Зал был переполнен, мест на всех не хватило, приехали и из соседних деревень. Все ждали увлекательного зрелища - нехорошие лица, скабрезные ухмылки, ни намека на сочувствие, поддержку...
Первыми вызвали родителей пострадавшего.
Анна подробно описала совращение ее младшенького. Что мальчик не хотел, а растлительница его подпоила и соблазнила пьяного. Что многократно 'пользовала' по всякому, а также выманивала деньги и драгоценности, заставляя тащить все это из дому. Что преступница также совратила и ее старшего сына. В результате сделала мальчиков ущербными...
Ее показания подтвердил и отец пострадавшего. Впрочем, кроме 'угу' и согласного кивания головой не смог более изобразить ничего, слава богу, хоть стоять еще мог, громко отрыгивая, грозно выпучив зенки...
Затем вызвали самого "пострадавшего".
Горько и смешно было смотреть на рослого юношу, вытирающего слезы, судя по внешности самого способного кого угодно совратить.
Он не поднимая головы, односложно отвечал на вопросы обвинения и защиты, путался в ответах, но опровергнуть показания матери не решился.
Широко раскрыв глаза, я с изумлением взирала на любимого, будто видела впервые:
- Что за напраслину ты несешь, Алеша, взгляни мне в глаза!..
На уточняющие вопросы ко мне судьи, обвинения и защиты отвечать не стала, лишь причитала:
- Как же так, что вы с ним сотворили?..
Старший брат пострадавшего подтвердил ранее сказанное, дополнив небылицами, что совратительница однажды напоила его с двумя одноклассниками, соблазняла по очереди и гуртом, называть их имена не стал...
Вызывали и других свидетелей. Они подтвердили, что неоднократно видели выходивших от меня мужиков, Алешу, его брата...
Побеспокоили и муженька.
Тот оказался настолько пьяным, что не смог ответить ни на один вопрос, мыча, ничего не соображая, отпустили с богом.
Отправился неровной походкой на свое место, бубня, как попугай:
- Б..., курва, проститутка. Убью!..
Однажды зал все же развеселился.
Это произошло, когда с места взял слово конюх, давно оставшийся без работы по причине отсутствия в селе лошадей, тот даже ровно стоять был не в состоянии, не то, что подойти к трибуне. Икая, он сообщил, что сам не раз и не без успеха наведывался ко мне.
Тут уж я не выдержала:
- Да, он бывал у меня! - Зал удовлетворенно загудел.
- Поднимите рубаху на нем! - попросила, что было тотчас исполнено его веселой соседкой.

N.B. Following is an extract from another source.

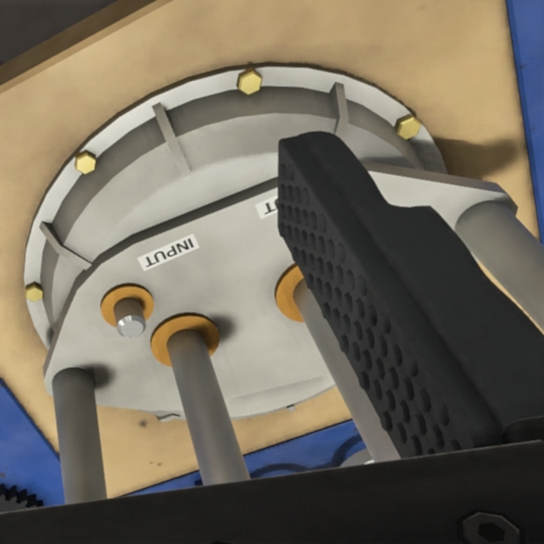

Зал рухнул от смеха - все увидели следы от плети, перемежавшиеся с грязными полосами на давно не видавшей мыла спине...
***
Выступление защитника поразило всех: и судью, и обвинителя, и зал, и... меня.
Это был немолодой невысокий мужчина с уставшим лицом. Негромко начал:
- Взгляните на этого рослого парубка! На вид ему все восемнадцать. Могла ли его полюбить женщина? Могла! Красивый юноша, вполне созревший для любви. Моя подопечная виновата лишь в том, что полюбила...
Поворотился ко мне:
- Обвиняемая признала свою вину, но виновата лишь по букве закона, не по справедливости, и очень надеюсь, что суд оправдает ее.
С ней все ясно. Как быть с 'пострадавшим'?..
Умолк, пауза затягивалась.
- Она его совратила, пусть так, не знаю - чего здесь больше для него, вреда ли пользы? Но то, что сделали мы, куда более непоправимо!
Помолчал. Заговорил, вдруг неожиданно повысив голос:
- Нет, не она растлила его - мы! Не сможет юноша, предавший свою женщину, свою любовь, стать полноценным мужчиной.
- Что он несет? - Мать Алеши в гневе вскочила с места. Зал возбужденно загудел.
Голос защитника уже с трудом пробивался сквозь шум:
- Обвиняемая из него сделала мужчину, когда-то это случается со всеми юношами. Вернее сказать, попыталась - не получилось, не удалось. Вмешались мы, в результате перед нами - недомужчина, недочеловек!
Шум в зале усилился.
Судья застучала молотком, возвращая тишину в зал, обратилась к защите:
- Вы не забыли, что вы защитник, а не обвинитель?
Тот уже не слышал ее замечаний:
- Есть ли нам оправдание?..
- Прошу защиту говорить по сути дела!
Защитник продолжил, в голосе его проступили нотки обреченности и горечи:
- Вы думаете - мы творим праведный суд над растлительницей. Нет, мы исполняем реквием по душе этого юноши...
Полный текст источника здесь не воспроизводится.